In line with his progressive stances on climate change and net-zero emissions (which can often be at odds with one another), Kennedy’s 2020 senate campaign managers indicated that his family’s trust sold their investments in the fossil fuel industry, which had been estimated at $1.75 million worth of stock in fossil fuel companies like Chevron and ExxonMobil. As one of the family trust beneficiaries, Kennedy told media site Boston.com, “He has never exercised any control over his family trusts, but fully supports the decision to divest.” Kennedy’s initiatives have supported environmentally sustainable energies and related jobs, including solar panel installation and energy storage innovation.

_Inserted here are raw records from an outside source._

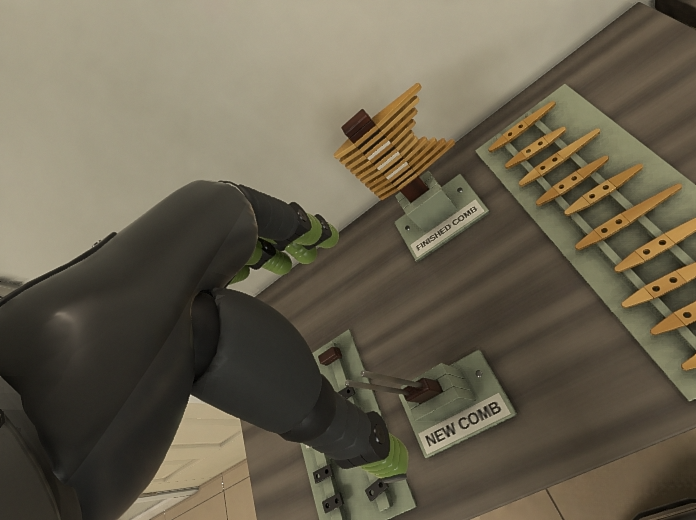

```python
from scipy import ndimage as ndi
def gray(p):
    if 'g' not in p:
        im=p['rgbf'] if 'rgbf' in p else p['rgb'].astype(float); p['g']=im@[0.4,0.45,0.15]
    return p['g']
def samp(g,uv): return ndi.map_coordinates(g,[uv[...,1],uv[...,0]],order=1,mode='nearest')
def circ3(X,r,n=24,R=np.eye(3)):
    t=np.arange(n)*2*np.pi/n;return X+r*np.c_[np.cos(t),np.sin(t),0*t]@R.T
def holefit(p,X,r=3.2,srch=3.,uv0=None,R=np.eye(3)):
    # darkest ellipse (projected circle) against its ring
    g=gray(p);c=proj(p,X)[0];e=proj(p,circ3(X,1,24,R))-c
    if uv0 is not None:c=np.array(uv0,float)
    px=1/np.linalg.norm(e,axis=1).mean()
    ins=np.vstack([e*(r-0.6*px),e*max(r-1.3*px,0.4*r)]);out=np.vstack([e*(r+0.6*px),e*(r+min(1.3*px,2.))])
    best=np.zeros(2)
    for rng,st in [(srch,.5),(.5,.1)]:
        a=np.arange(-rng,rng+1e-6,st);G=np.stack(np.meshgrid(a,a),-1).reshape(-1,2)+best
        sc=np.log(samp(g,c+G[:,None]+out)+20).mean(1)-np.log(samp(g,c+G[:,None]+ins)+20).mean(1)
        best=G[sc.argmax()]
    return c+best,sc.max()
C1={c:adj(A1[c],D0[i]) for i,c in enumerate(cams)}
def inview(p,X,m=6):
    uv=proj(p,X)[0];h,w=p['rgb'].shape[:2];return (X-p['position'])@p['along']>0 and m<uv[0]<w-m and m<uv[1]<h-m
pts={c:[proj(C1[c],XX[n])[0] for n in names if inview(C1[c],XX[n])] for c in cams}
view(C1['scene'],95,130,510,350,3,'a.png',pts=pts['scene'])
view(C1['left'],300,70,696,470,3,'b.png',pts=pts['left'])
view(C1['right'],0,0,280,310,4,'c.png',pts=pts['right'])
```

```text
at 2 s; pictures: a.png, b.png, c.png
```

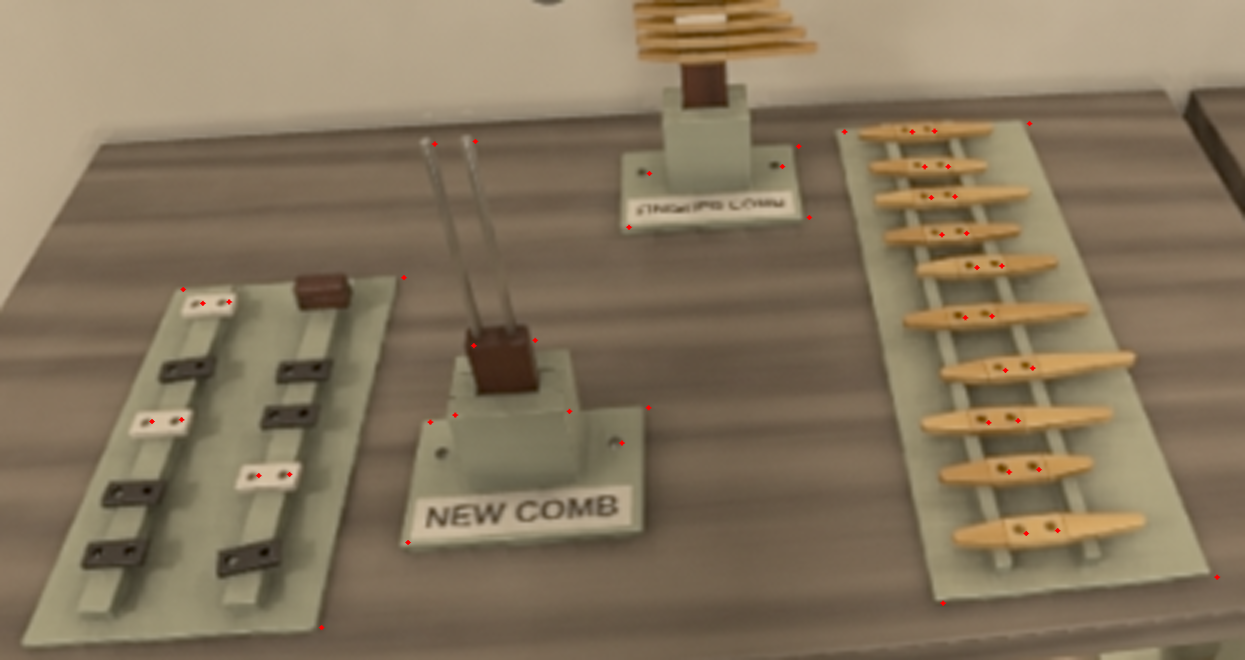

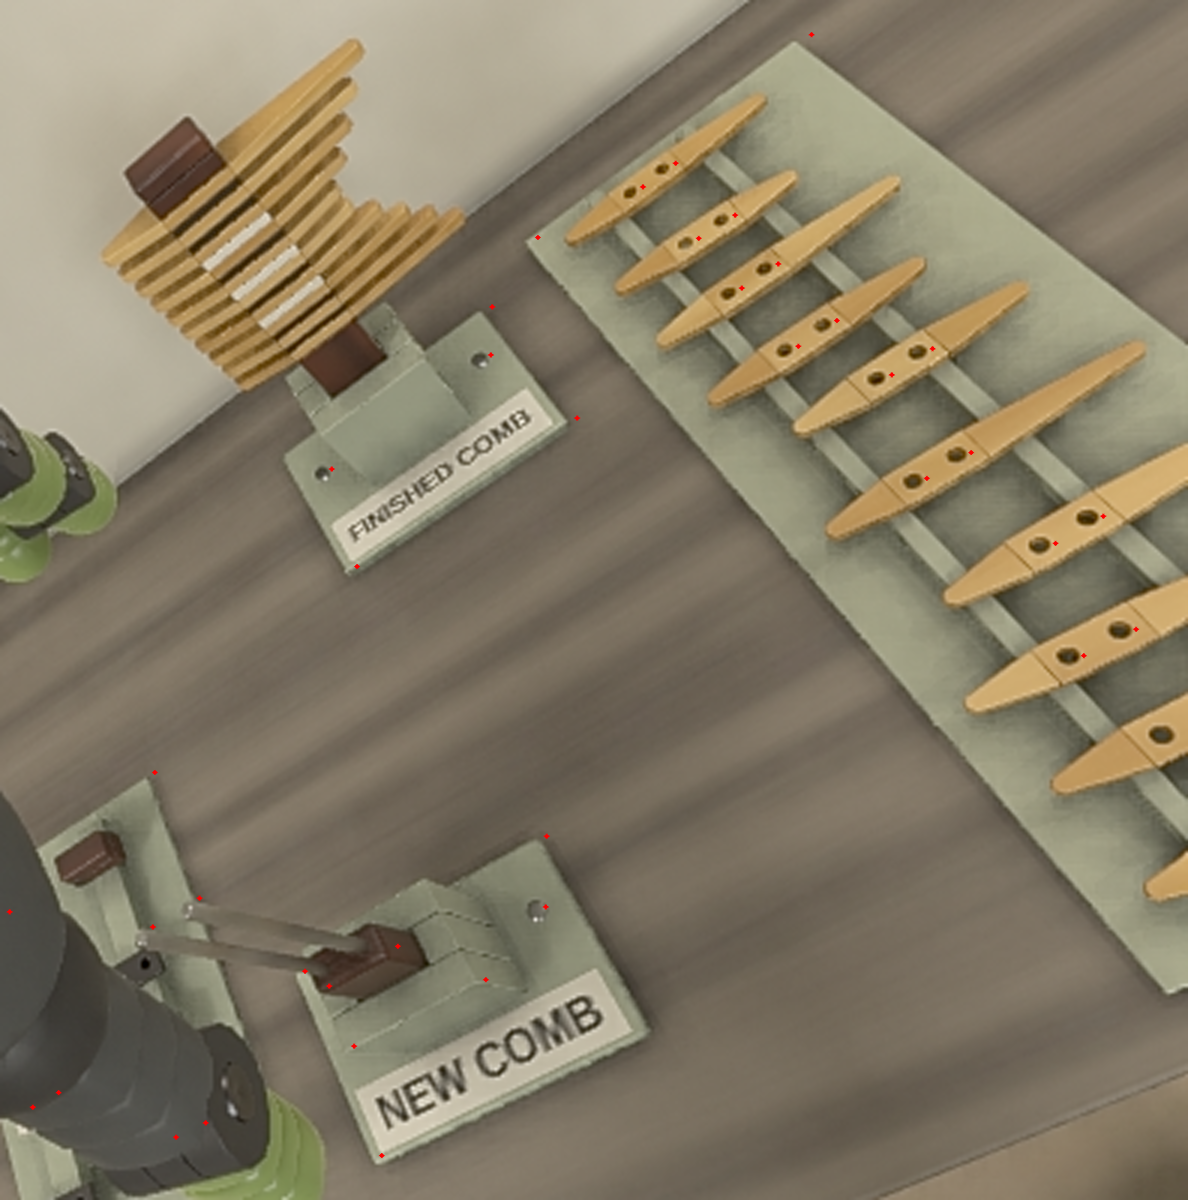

Joe Kennedy Advocates for a Greener Future as he Joins 6K’s Board of Directors. Image courtesy of 6K.

6K accelerates the industrial transformation of advanced material production with sustainable manufacturing through its UniMelt system, the world’s first industrial microwave plasma platform. The company’s name, 6K, represents 6,000 degrees, the temperature of operation of UniMelt and, is also the temperature of the sun’s surface. 6K uses proprietary advanced plasma processing and industrial systems to create materials at exact specifications.

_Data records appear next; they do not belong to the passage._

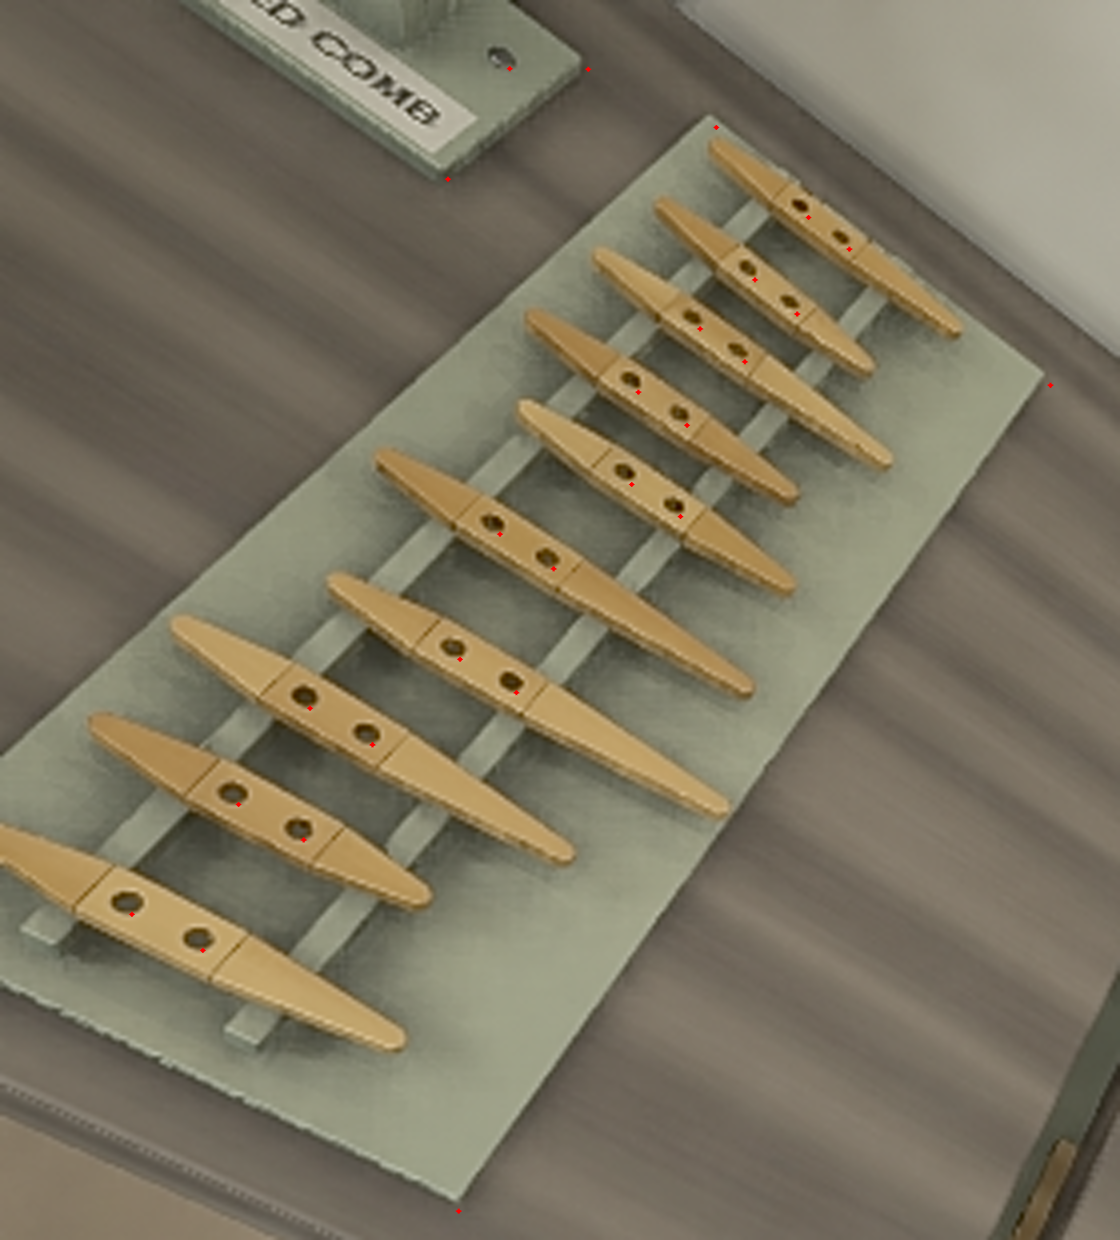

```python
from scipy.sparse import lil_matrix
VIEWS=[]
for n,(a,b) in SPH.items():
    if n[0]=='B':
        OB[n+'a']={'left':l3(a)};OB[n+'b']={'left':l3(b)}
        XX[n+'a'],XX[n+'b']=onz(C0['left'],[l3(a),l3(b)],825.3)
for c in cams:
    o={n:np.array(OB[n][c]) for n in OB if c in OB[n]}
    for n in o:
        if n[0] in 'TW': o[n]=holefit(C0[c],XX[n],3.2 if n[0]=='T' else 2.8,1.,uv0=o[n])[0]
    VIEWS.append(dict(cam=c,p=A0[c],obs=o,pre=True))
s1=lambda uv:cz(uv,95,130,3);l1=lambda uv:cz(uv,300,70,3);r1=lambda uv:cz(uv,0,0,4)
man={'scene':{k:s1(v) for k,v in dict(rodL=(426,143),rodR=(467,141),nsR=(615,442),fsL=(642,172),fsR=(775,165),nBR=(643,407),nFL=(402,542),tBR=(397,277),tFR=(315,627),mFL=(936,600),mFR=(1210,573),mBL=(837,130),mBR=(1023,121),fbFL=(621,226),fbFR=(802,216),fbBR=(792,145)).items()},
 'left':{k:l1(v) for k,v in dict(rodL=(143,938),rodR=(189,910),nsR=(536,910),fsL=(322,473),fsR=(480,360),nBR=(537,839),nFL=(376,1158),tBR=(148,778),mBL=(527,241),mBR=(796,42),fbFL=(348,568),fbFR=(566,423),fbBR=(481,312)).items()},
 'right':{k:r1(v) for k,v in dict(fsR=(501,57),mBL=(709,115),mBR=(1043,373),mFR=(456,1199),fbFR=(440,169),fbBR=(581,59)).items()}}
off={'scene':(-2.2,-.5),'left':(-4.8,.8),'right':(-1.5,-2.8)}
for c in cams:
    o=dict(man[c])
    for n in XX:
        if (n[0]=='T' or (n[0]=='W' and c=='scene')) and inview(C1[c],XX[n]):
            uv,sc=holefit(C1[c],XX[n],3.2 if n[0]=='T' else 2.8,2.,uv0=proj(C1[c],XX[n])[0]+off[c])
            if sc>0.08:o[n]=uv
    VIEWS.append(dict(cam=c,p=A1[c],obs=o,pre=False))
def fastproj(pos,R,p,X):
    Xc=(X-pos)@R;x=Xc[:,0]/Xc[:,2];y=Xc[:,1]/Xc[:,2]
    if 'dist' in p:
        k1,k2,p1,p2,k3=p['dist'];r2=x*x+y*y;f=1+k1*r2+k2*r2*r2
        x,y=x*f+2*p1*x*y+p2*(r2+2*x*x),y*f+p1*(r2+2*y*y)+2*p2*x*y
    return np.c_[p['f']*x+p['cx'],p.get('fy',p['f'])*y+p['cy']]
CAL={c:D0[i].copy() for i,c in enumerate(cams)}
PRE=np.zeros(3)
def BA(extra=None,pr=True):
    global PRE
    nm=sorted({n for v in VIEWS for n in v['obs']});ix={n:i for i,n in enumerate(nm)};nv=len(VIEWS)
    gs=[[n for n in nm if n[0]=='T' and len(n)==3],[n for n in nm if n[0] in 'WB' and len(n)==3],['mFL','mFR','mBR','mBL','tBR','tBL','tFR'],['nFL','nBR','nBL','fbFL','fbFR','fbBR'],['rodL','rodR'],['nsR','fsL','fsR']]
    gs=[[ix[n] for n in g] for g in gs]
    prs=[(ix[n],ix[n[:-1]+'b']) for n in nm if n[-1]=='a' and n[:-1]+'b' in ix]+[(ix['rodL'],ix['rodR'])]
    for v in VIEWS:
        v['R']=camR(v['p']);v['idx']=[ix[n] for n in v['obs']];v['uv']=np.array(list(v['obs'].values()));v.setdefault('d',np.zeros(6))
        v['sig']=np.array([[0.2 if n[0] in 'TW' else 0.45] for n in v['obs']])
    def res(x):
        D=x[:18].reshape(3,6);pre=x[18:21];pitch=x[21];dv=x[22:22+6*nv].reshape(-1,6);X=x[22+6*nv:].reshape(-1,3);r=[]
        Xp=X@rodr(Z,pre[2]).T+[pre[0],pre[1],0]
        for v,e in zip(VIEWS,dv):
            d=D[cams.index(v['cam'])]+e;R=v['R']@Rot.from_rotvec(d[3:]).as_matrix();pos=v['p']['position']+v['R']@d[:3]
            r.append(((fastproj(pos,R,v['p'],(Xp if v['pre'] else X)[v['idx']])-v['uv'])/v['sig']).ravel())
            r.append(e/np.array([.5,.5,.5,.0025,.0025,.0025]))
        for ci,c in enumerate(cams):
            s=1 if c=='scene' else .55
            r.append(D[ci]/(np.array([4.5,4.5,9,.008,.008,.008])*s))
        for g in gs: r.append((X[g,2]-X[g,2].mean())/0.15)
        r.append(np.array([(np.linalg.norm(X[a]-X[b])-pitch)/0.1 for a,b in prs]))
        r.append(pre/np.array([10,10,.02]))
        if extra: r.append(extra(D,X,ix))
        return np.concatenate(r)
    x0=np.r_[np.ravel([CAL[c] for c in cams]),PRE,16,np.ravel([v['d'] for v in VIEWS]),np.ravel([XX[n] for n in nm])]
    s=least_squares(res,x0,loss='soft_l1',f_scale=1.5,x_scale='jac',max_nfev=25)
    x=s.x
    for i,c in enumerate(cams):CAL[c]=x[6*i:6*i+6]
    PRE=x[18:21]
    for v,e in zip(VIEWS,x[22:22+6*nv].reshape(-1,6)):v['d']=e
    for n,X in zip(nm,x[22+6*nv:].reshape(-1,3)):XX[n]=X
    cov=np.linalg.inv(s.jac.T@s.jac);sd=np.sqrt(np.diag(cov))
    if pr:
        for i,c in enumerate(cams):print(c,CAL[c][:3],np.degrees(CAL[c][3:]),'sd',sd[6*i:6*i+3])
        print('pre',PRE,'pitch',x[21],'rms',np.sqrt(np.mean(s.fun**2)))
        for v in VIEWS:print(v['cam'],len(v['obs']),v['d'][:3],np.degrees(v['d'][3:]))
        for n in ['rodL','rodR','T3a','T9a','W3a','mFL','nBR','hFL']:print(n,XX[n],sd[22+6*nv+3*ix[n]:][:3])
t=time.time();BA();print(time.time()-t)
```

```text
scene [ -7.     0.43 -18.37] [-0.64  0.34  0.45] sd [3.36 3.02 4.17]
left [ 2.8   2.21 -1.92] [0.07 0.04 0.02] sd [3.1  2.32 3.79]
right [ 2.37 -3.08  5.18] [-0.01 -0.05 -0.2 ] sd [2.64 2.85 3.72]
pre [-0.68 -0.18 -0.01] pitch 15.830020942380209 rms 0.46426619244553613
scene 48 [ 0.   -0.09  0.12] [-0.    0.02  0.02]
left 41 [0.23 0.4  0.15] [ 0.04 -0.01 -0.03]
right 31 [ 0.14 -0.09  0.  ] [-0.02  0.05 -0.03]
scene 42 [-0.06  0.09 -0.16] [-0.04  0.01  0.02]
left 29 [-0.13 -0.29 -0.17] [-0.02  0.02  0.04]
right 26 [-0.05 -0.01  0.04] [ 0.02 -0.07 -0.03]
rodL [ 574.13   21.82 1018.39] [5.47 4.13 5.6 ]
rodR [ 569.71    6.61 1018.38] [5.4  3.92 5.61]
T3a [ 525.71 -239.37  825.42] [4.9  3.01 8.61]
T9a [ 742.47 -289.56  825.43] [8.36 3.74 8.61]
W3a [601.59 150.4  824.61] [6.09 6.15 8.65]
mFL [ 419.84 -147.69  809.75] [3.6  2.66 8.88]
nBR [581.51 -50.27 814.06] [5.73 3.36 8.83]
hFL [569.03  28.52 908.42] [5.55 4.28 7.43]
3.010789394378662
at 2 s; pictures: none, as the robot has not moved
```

The company’s 6K Additive division has over 20 years of expertise in metals reclamation, used by automotive and aerospace aluminum suppliers for its TY-GEM titanium compacts used in the aluminum melt process. Its ISO9001-facility reclaims and processes over 500 tons of the titanium alloy Ti-64 per year and is in the process of building a state-of-the-art 40,000 square foot automated production facility for AM powders.

“6K’s system takes the two-to three-day production cycle of legacy technologies, which consume huge amounts of energy, and replaces it with a clean, two-second process that uses a fraction of the energy,” said Kennedy. “When we talk about clean energy and production responsibility, advanced materials and next-generation systems have to be a part of that conversation. 6K’s UniMelt system is a next-generation system that this sector desperately needs.”

6K Additive can produce Ti-64 spheres. Image courtesy of 6K.

According to 6K, even though countries continue to pass legislation to shift to more environmentally friendly technologies, such as electric vehicles, the materials used to power them are only as clean as the production processes and legacy technologies used throughout the supply chain, which are unsustainable. These environmentally unfriendly processes fly in the face of climate change and have a dramatic negative impact on the environment. Instead, 6K proposes its unique UniMelt technology can deliver a cleaner process, while batteries could be designed with more extended range and shorter charge times, potentially accelerating wider adoption.

Kennedy suggested that currently, there are virtually no battery materials being produced in the United States, costing the country good jobs and a tremendous economic opportunity. As a new board member for 6K, he sees great potential in changing this dynamic, leading to cost-effective and environmentally-friendly battery material production in U.S. soil. He said the company is “powerfully aligned with our new administration’s commitment to U.S. job creation and clean technology” and expects to mainly solidify the leadership on the cutting edge of advanced manufacturing for his home state of Massachusetts.

Currently tackling energy storage materials and AM, 6K claims its UniMelt platform offers multifaceted sustainability benefits. For example, if a legacy battery cathode production plant were replaced with a UniMelt system, by 2030 100% of wastewater would have been eliminated, that’s 210 billion liters, plus 37 billion pounds of carbon dioxide greenhouse gases, 67 billion kWh of energy – a 70% savings–, and a 90% reduction of water, that’s 177 billion liters.

CEO Aaron Bent described that having Kennedy on the company’s team helps strengthen its sustainability strategy by propelling 6K to the forefront of the conversation with government initiatives in organizations like the Department of Defense and DOE. Moreover, 6K’s technology has the potential to change the paradigm of how advanced materials are produced, offering a tangible representation of the clean energy technology Kennedy pushed for during his time as a congressman, which he can now drive forward as a member of 6K’s board of directors.